Saat ini, harga jual Dried Shrimp HIPMI Lampung masih berada di angka Rp100 ribu per 150 gram. Harga tersebut dipengaruhi oleh biaya produksi yang masih relatif tinggi karena bahan baku dibeli secara eceran.
“Kalau nanti bisa beli langsung ke petambak dengan harga lebih murah, saya rasa harga bisa turun sampai sekitar Rp450 ribu per kilogramnya,” jelas Brian.
Dengan efisiensi biaya produksi, harga jual diproyeksikan bisa menjadi lebih kompetitif, bahkan membuka peluang keuntungan lebih besar jika menembus pasar ekspor.
Lebih dari sekadar bisnis, inovasi ini juga menjadi bentuk dukungan HIPMI Lampung terhadap program pemerintah pusat dan daerah, khususnya dalam menjaga kepercayaan masyarakat terhadap produk udang nasional.
"Kemarin ada isu bahwa udang terkontaminasi radioaktif, sehingga menghambat penyerapan hasil produksi udang secara nasional.
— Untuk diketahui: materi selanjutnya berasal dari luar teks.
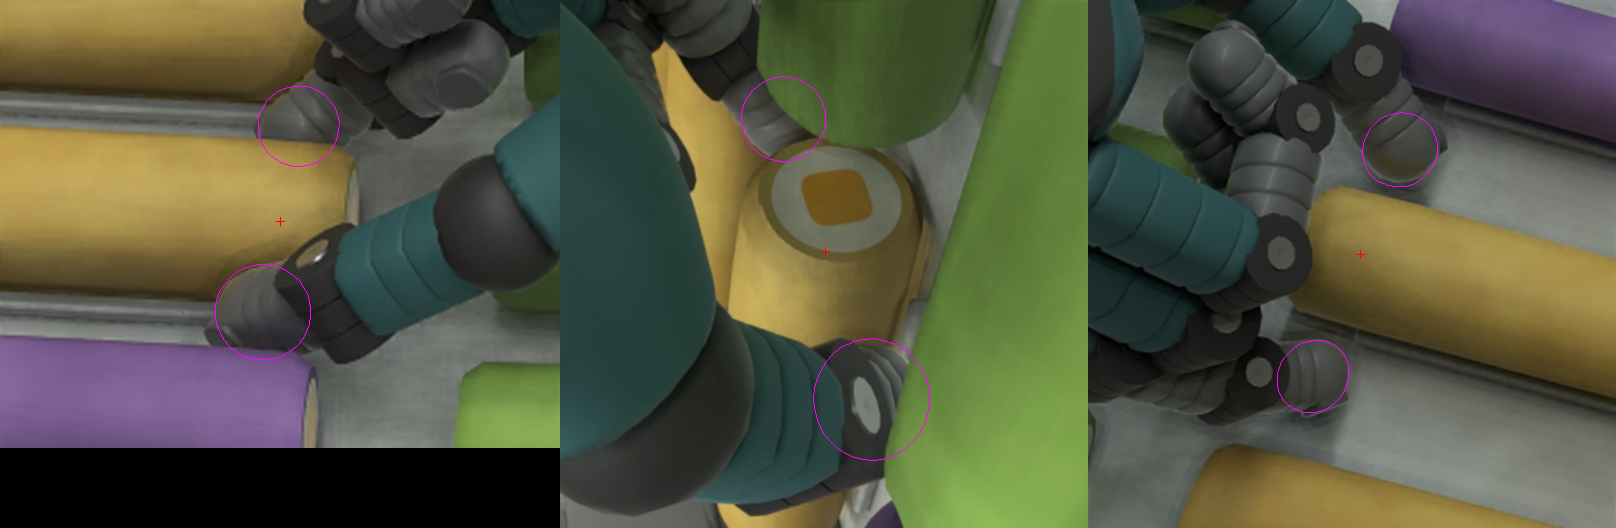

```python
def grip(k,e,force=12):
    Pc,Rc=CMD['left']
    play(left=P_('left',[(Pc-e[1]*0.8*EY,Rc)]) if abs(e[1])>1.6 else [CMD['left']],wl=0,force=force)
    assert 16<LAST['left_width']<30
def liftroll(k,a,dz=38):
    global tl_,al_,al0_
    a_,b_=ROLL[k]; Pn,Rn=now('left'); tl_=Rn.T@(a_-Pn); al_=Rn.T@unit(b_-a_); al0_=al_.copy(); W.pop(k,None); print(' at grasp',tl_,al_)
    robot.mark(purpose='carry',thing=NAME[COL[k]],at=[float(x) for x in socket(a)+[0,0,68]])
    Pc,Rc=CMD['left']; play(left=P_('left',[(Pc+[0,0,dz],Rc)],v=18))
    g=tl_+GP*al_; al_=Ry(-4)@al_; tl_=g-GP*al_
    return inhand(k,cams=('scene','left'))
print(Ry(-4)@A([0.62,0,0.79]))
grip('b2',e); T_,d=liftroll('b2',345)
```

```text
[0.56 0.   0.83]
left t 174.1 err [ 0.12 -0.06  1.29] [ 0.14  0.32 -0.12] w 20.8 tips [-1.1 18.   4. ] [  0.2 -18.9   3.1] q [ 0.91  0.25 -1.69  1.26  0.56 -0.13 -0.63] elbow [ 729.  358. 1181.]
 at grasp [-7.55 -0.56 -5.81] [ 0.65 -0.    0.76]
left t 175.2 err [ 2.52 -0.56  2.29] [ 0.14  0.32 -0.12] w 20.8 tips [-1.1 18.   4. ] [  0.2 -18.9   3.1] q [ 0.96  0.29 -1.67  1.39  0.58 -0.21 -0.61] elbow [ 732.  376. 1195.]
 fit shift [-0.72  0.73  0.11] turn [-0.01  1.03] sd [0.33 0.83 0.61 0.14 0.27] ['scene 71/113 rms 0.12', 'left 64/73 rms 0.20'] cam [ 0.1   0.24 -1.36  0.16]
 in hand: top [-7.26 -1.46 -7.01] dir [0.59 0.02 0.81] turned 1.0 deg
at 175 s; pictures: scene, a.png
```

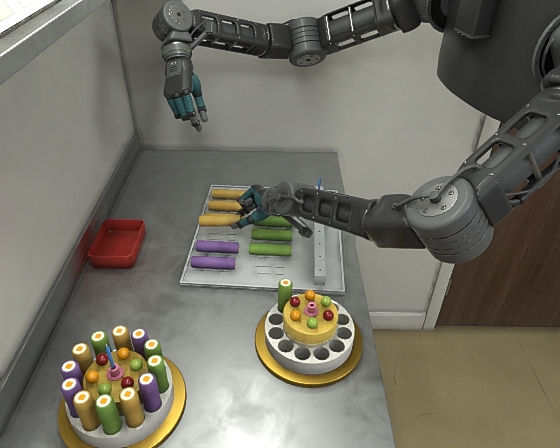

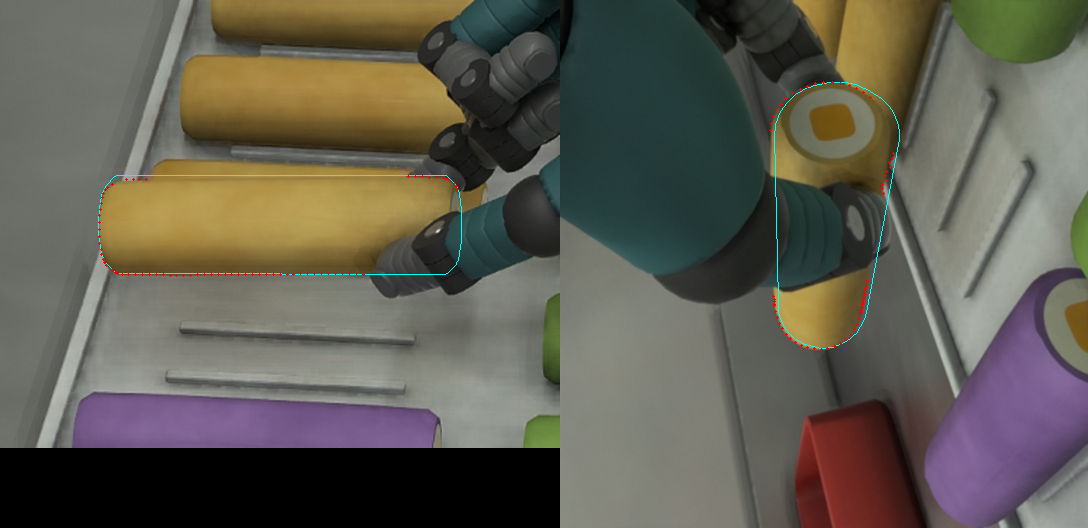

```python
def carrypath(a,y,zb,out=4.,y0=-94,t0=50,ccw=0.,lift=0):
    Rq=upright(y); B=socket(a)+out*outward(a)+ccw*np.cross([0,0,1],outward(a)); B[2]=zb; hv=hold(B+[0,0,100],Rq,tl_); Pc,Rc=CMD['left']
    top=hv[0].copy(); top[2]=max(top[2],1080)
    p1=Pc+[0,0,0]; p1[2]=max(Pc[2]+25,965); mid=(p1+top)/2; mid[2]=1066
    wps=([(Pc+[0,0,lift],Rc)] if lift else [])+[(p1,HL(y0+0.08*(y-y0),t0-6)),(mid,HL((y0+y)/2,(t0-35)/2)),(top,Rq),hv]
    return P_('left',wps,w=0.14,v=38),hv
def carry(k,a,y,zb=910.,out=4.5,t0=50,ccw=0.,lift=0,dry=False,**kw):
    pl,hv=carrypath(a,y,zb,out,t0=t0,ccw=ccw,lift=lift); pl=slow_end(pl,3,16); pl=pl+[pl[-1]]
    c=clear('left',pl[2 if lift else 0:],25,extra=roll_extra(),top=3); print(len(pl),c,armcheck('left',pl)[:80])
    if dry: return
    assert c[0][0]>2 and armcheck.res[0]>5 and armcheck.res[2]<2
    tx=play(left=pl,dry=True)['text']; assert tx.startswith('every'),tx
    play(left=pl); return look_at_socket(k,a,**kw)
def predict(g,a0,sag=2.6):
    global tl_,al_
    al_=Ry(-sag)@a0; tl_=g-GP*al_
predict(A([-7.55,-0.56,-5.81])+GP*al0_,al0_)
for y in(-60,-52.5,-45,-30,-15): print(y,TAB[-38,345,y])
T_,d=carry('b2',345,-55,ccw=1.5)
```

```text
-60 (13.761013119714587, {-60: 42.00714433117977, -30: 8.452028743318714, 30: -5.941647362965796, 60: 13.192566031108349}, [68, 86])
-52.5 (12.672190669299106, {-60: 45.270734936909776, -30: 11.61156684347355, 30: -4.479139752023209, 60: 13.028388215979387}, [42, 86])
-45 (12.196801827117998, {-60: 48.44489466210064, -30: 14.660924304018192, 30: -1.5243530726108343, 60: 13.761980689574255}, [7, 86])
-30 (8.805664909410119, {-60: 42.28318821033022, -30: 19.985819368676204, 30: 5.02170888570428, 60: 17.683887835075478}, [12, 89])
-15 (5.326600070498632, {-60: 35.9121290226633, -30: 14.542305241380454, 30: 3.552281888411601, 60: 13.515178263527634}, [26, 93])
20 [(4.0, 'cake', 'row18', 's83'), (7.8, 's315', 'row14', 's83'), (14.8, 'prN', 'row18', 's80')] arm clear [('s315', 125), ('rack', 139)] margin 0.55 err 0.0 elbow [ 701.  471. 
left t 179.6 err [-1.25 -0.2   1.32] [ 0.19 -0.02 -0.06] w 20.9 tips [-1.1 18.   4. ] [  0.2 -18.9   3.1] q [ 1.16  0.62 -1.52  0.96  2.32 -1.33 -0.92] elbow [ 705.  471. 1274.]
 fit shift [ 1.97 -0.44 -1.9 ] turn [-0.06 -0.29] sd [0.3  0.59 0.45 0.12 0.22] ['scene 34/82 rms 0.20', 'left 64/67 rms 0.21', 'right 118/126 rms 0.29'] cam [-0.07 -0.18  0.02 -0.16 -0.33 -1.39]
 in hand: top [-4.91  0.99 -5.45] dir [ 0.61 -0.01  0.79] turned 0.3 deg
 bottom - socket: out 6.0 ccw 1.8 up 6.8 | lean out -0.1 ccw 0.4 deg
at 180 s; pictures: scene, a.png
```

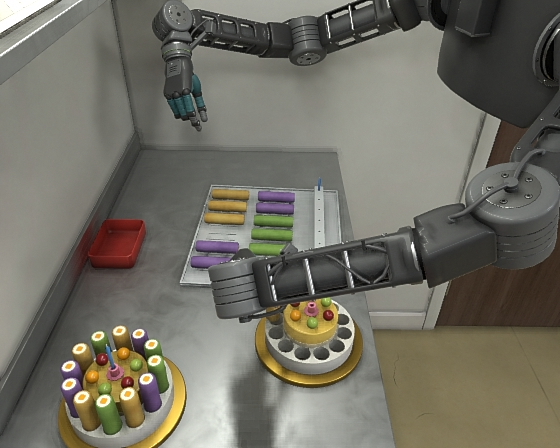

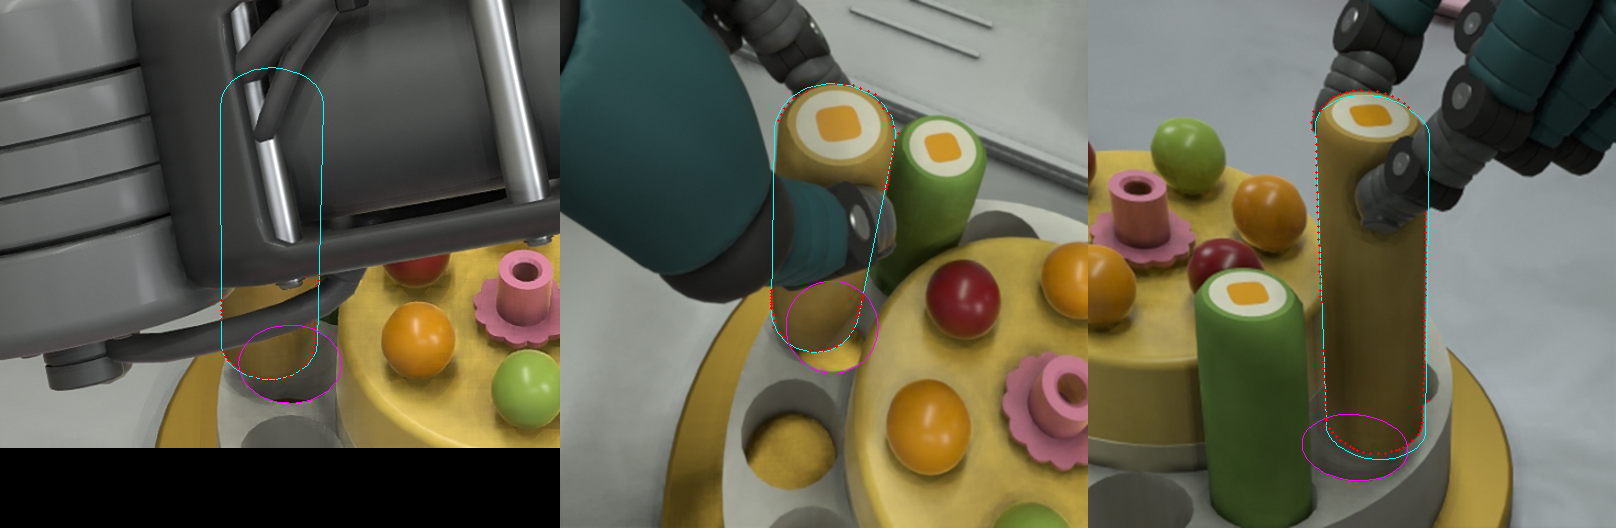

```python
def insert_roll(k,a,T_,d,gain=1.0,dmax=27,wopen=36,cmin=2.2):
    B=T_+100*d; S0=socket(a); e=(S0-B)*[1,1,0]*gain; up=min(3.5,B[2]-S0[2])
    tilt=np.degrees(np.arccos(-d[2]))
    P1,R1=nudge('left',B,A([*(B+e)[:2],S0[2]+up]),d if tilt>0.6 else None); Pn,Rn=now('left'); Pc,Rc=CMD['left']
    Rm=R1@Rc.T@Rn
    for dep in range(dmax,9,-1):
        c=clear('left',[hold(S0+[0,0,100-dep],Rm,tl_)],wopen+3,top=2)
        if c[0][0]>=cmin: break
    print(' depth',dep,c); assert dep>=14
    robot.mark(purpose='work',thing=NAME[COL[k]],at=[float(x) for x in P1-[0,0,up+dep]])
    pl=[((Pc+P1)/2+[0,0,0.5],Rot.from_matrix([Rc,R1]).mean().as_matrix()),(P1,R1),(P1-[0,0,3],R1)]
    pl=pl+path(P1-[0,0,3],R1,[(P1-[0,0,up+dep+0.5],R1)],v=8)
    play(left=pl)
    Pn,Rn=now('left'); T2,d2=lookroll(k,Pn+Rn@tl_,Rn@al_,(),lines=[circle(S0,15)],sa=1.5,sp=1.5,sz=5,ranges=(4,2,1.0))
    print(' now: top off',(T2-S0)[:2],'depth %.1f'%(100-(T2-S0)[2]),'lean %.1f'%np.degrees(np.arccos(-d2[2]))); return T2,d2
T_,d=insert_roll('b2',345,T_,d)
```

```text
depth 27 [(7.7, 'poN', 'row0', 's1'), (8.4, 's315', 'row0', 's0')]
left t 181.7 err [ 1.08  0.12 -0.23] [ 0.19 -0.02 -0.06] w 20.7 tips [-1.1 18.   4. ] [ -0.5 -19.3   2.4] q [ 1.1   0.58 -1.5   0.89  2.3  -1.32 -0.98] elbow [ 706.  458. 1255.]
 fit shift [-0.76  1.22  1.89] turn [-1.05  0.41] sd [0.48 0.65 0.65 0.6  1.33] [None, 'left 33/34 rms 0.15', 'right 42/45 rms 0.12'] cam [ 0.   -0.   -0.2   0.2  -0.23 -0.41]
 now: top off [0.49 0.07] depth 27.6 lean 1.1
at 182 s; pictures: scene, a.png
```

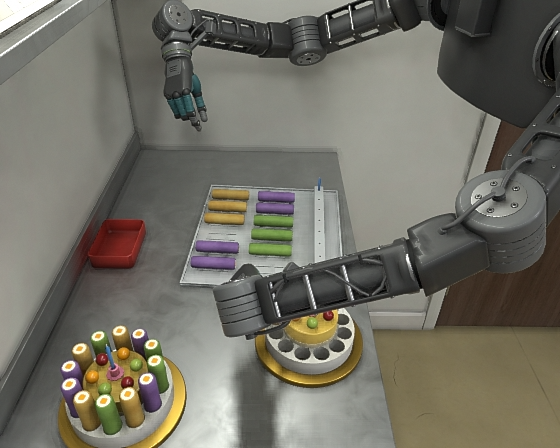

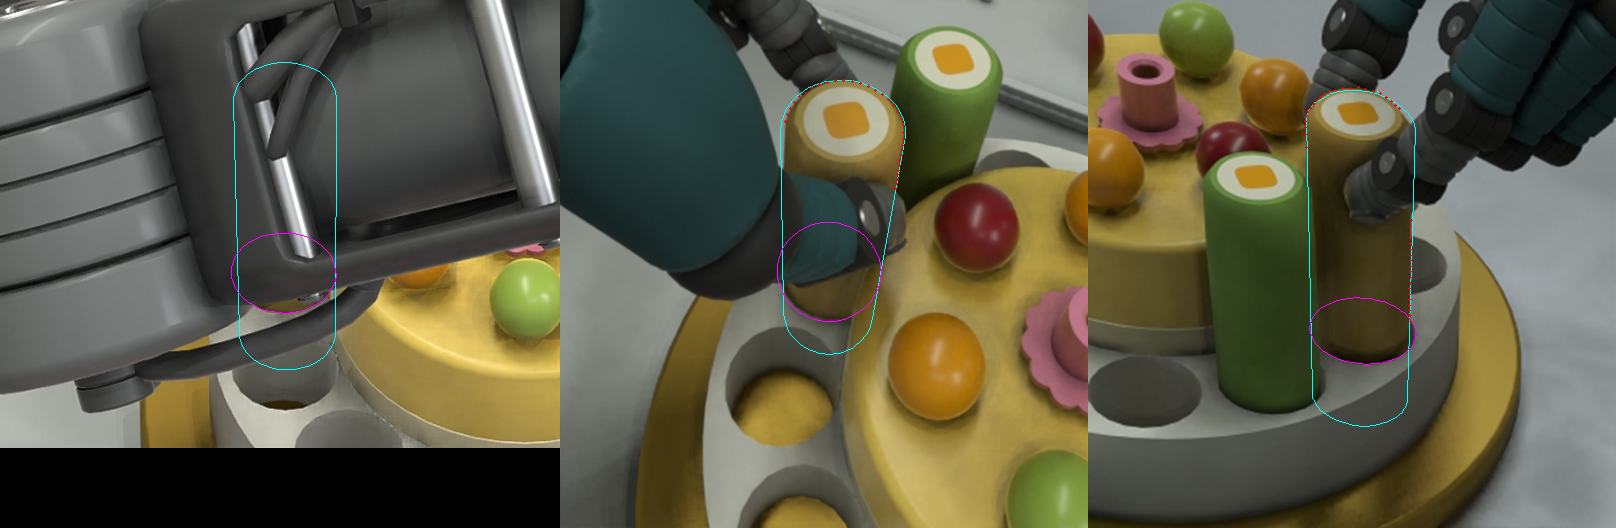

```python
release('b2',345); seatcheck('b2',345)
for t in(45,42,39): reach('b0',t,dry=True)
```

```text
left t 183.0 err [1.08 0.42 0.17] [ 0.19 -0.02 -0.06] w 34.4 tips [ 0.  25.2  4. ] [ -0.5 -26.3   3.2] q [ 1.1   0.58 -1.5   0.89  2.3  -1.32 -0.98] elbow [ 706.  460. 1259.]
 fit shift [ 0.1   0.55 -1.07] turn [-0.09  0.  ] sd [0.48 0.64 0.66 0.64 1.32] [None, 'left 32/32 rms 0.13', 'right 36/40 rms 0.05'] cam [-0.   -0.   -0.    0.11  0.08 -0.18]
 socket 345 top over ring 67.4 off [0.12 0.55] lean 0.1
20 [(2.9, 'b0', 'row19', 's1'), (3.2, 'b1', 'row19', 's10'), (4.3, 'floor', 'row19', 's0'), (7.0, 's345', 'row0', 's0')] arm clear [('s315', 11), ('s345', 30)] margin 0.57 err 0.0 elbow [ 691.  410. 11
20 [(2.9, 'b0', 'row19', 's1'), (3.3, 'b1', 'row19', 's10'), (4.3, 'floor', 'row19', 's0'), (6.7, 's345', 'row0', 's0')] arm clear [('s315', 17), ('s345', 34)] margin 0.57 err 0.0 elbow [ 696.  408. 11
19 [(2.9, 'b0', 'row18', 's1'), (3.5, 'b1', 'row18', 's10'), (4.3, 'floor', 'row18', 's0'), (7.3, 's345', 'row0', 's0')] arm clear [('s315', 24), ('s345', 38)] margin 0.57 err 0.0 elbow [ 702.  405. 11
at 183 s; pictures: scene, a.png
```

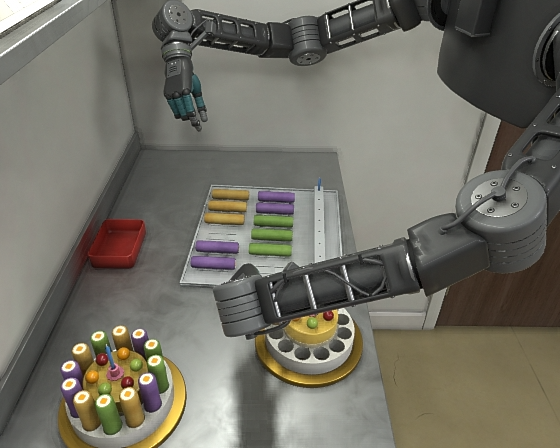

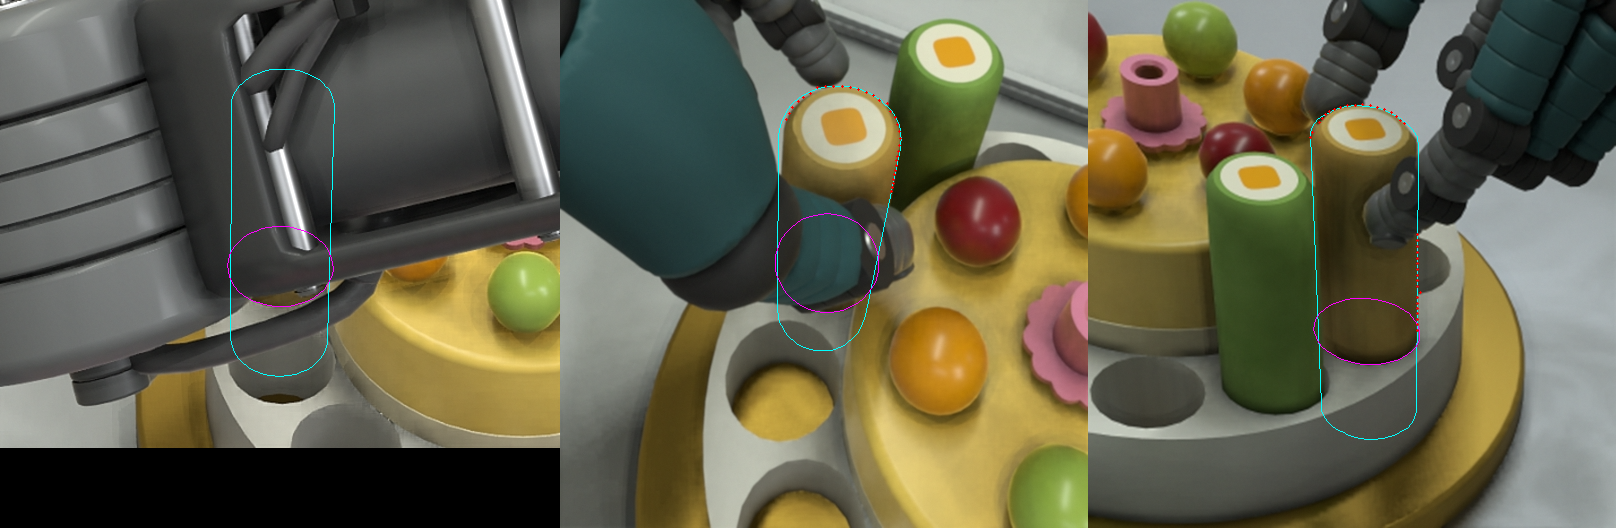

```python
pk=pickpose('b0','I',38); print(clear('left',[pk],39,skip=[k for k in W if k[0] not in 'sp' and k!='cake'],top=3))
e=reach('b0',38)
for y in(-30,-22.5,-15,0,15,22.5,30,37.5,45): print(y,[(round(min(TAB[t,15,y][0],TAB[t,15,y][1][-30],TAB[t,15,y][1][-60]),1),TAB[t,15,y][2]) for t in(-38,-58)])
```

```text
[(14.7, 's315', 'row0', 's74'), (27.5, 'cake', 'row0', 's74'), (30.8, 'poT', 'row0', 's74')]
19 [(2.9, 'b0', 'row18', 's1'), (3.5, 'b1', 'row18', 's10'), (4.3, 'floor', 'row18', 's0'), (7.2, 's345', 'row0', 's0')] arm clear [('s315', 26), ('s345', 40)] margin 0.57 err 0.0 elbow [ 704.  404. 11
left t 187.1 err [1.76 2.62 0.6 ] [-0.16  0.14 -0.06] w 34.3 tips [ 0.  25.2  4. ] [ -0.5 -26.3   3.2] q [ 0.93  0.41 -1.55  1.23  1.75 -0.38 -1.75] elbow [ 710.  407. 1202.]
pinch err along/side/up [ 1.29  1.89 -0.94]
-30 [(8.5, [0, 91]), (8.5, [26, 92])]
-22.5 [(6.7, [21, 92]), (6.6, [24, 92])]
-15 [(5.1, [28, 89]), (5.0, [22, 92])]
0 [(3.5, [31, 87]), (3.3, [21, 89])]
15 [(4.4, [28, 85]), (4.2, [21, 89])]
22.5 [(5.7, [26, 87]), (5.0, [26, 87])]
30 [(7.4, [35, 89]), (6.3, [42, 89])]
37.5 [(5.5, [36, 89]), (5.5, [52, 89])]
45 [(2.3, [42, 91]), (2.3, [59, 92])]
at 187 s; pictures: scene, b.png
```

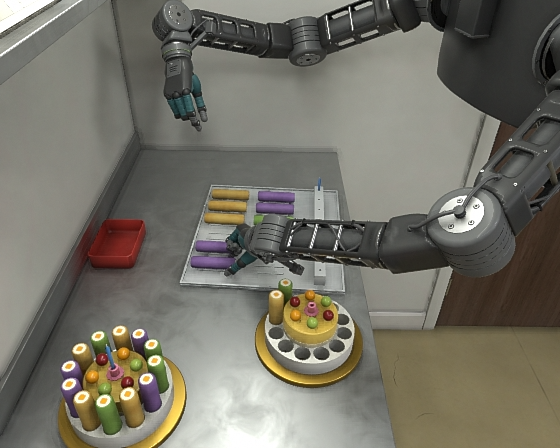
Kami harapkan dengan adanya acara ini masyarakat kembali percaya bahwa udang ini mudah dikonsumsi, mudah diolah dan sangat bergizi dan juga baik serta tidak berbahaya untuk kesehatan," kata dia.
Dengan semangat kolaborasi dan inovasi, HIPMI Lampung optimis produk Dried Shrimp lokal ini dapat berkembang menjadi produk unggulan daerah.
"Saya rasa tentu kami akan mengembangkan, karena hari ini masukan-masukan positif itu menjadi semangat saya dan semangat tim. Tentu kami akan mengembangkan membicarakan ini lebih dalam lagi untuk membuat ini dalam skala bisnis dan industrial ya," katanya, mengakhiri.